A few days ago we explored the series five collaboration between Eric Sykes and Spike Milligan, which produced some of the best Goon Show episodes (in my view, anyway).
The co-writing arrangement didn’t last long, though. After the paperweight incident, the pair wrote alternate episodes – but even then that didn’t mean all was well.
As Sykes recalls in his autobiography If I Don’t Write It Nobody Else Will, towards the end of his stint writing for the Goons he appeared at a Sunday morning rehearsal only to find the cast looking rather downhearted. Producer Peter Eton reluctantly informed him that the script was “not very funny”.
This was an anathema for Sykes. He was wonderfully self-deprecating but had an underlying confidence in his ability as a writer that would not let a criticism like that slide.
“Perhaps if you put your heart and soul into the lines will come alive,” I rasped. […] As I turned to go, I fired my parting shot: “I will never set foot in a Goon Show studio again.”

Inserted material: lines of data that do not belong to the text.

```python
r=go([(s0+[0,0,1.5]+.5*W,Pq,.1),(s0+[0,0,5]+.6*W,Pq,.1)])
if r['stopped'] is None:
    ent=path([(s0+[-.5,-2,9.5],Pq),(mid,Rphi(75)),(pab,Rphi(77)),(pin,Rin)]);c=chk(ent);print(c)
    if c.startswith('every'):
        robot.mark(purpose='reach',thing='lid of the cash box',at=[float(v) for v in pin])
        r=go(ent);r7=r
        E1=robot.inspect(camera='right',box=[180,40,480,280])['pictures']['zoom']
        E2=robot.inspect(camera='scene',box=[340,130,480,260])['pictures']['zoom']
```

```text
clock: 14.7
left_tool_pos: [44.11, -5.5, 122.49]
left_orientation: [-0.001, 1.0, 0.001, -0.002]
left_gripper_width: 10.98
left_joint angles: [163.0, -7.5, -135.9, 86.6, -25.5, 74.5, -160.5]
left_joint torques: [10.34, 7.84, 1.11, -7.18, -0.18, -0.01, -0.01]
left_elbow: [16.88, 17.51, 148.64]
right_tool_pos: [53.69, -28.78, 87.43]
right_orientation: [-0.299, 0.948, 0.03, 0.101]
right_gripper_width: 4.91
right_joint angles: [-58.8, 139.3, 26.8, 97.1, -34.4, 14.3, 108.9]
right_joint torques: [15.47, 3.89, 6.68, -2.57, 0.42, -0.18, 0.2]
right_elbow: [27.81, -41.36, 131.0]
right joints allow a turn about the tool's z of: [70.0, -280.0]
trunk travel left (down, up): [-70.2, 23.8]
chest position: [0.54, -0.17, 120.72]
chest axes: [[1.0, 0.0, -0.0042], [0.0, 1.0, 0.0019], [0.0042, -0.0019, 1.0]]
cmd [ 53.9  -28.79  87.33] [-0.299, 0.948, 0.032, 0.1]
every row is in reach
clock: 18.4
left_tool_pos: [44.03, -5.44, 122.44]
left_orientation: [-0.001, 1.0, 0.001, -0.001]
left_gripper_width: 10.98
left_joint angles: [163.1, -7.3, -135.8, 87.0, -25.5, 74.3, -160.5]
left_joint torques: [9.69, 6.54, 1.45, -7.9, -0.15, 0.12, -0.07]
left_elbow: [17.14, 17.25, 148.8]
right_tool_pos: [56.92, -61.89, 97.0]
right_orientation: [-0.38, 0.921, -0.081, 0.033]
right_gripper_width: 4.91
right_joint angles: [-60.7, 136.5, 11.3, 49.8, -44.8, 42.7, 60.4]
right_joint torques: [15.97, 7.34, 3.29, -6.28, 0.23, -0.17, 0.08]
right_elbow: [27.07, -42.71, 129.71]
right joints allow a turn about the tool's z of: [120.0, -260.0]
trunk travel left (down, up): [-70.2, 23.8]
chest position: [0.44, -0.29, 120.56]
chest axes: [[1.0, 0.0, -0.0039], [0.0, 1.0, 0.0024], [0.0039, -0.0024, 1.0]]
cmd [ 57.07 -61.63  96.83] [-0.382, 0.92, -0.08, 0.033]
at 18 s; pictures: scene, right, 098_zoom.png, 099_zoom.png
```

(from If I Don’t Write It Nobody Else Will, by Eric Sykes, published by Fourth Estate, 2005)
He was busy enough to not be put off by not working on the Goon Show any more, but did feel somewhat hard done by. Fortunately, after the recording that evening, Peter Sellers tracked him down and declared: “That was the funniest show we’ve ever done.”
Sykes was delighted – but he never did go back into a Goon Show studio.
I’ve tried and tried to work out which show this story refers to, but to no avail. Sykes doesn’t give much detail in his book about dates, but it must have been towards the end of the fifth series. If anyone has any ideas, send me a registered boot.